The answer you linked to is correct. The key in sorting by multiple values is that the secondary property only matters if the primaries are equal. A psuedocode implementation of your sort comparison might be:
compare x and y position
if they differ, return order
else compare name, return order
On the Sort
method, the code following the (x,y)=>
must return 0 if the items are equal, a negative number if the first should be before the second, and a positive number if the second should come before the first.
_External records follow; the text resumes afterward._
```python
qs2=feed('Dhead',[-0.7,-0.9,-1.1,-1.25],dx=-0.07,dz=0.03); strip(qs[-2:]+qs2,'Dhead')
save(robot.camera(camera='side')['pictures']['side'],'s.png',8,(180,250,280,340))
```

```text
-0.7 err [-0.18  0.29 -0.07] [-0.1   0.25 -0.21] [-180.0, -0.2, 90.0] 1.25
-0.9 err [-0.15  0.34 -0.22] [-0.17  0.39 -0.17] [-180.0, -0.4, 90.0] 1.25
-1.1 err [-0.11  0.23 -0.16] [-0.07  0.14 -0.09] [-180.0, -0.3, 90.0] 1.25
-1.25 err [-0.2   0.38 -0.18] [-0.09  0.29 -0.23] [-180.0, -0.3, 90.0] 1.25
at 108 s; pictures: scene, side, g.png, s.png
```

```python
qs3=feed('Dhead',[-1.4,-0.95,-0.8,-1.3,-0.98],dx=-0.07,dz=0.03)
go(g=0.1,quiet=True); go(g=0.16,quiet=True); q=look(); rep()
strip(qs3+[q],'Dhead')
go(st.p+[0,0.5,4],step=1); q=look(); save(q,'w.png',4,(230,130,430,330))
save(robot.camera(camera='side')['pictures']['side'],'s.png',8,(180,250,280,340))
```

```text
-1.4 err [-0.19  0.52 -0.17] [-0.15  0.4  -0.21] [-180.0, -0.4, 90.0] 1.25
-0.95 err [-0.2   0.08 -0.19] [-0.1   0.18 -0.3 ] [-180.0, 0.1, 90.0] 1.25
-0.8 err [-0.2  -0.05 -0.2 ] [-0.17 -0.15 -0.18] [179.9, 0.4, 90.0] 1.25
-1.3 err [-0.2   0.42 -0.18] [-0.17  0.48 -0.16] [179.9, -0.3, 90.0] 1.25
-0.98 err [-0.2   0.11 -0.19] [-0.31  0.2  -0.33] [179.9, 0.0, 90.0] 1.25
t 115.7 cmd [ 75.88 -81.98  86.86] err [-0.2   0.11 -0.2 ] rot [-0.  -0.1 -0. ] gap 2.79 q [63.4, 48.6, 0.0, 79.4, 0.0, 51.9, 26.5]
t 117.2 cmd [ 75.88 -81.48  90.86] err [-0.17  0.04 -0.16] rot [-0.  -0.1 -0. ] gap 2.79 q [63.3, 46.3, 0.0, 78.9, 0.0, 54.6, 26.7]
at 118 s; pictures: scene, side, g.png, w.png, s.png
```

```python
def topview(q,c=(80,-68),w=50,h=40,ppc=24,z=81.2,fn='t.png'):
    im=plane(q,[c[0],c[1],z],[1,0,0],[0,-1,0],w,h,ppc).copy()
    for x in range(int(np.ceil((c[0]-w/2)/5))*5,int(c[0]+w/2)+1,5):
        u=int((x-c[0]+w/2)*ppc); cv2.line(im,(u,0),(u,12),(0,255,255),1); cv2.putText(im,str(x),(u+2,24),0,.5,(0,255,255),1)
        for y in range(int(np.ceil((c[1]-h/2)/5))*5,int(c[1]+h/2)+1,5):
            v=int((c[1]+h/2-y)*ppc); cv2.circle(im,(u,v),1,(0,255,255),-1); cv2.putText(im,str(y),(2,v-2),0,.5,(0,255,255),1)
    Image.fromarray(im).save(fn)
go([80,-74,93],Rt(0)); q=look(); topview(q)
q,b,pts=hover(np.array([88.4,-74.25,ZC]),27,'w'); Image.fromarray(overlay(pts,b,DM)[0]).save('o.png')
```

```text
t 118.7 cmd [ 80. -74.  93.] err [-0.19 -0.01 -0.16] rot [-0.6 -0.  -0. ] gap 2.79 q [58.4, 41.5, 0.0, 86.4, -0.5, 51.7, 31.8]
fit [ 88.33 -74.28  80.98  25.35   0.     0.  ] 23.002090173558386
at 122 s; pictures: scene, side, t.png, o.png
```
The CompareTo
method will return -1, 0, or 1 based on these cases and its arguments. Since you need to compare two different properties, you need two calls to CompareTo
. If you decided to add them together, you could have a case like this:
- x.position < y.position (compare returns -1)
- x.name > y.name (compare returns 1)
- result 0, items are considered equal, where your rules clearly say x should come first in this case.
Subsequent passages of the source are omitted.